Такси остановилось у ее дома. Мортимер поспешил выйти, взял пакет с ее вещами и проводил до подъезда. У дверей он поклонился.

– Очень рад был познакомиться, – просто сказал он.

– Я тоже, – ответила Пенелопа и скрылась в подъезде. Когда она открыла дверь своей квартиры, ее поразила непривычная тишина. Даже Пирипиккьо, всегда поднимавший оглушительный лай при ее возвращении, на этот раз встретил свою хозяйку, молча виляя хвостом. В гостиной София играла с ее свекровью в карты, сидя за столом.

– Неужели это ты? – приветствовала невестку Мария, спустив очки на кончик носа и глядя поверх них.

– Поздравляю, дорогая, ты вновь обрела человеческий облик, – отозвалась София с видом человека, совершившего маленькое чудо.

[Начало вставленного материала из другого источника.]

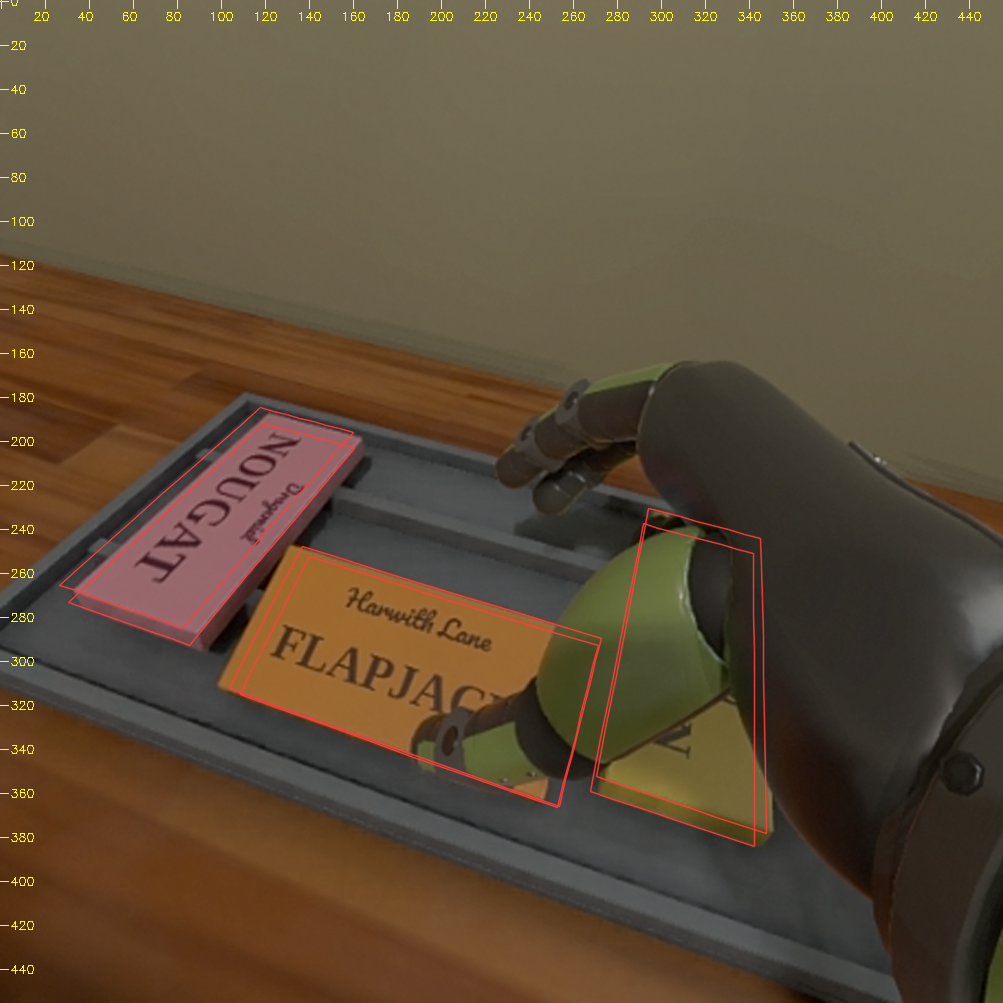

Чудо действительно случилось. Пенелопа познакомилась с удивительным человеком. Но рассказать об этом она не могла и лишь улыбнулась в ответ счастливой глуповатой улыбкой.

– А где дети? – спросила она.

– В кухне. Они поели, а теперь делают уроки, – ответила ее подруга.

– А я уж думала, что ты их связала и кляп в рот засунула, – усмехнулась Пенелопа, направляясь в кухню. – Глазам своим не верю, – сказала она, возвращаясь в гостиную и на ходу снимая пальто. – Никогда раньше они так хорошо себя не вели. Мария, тебе нельзя утомляться.

Она оставила свекровь чуть ли не на смертном одре и теперь поражалась происшедшей с ней перемене.

– Она никогда не избавится от бронхита, если ты будешь все время держать ее в постели, – вступилась София.

Пенелопа досадливо поморщилась. Почему Софии всегда все удается сделать правильно, а ей нет?

– Тебе надо быть поспокойнее, – предупредила подруга, словно угадав ее мысли.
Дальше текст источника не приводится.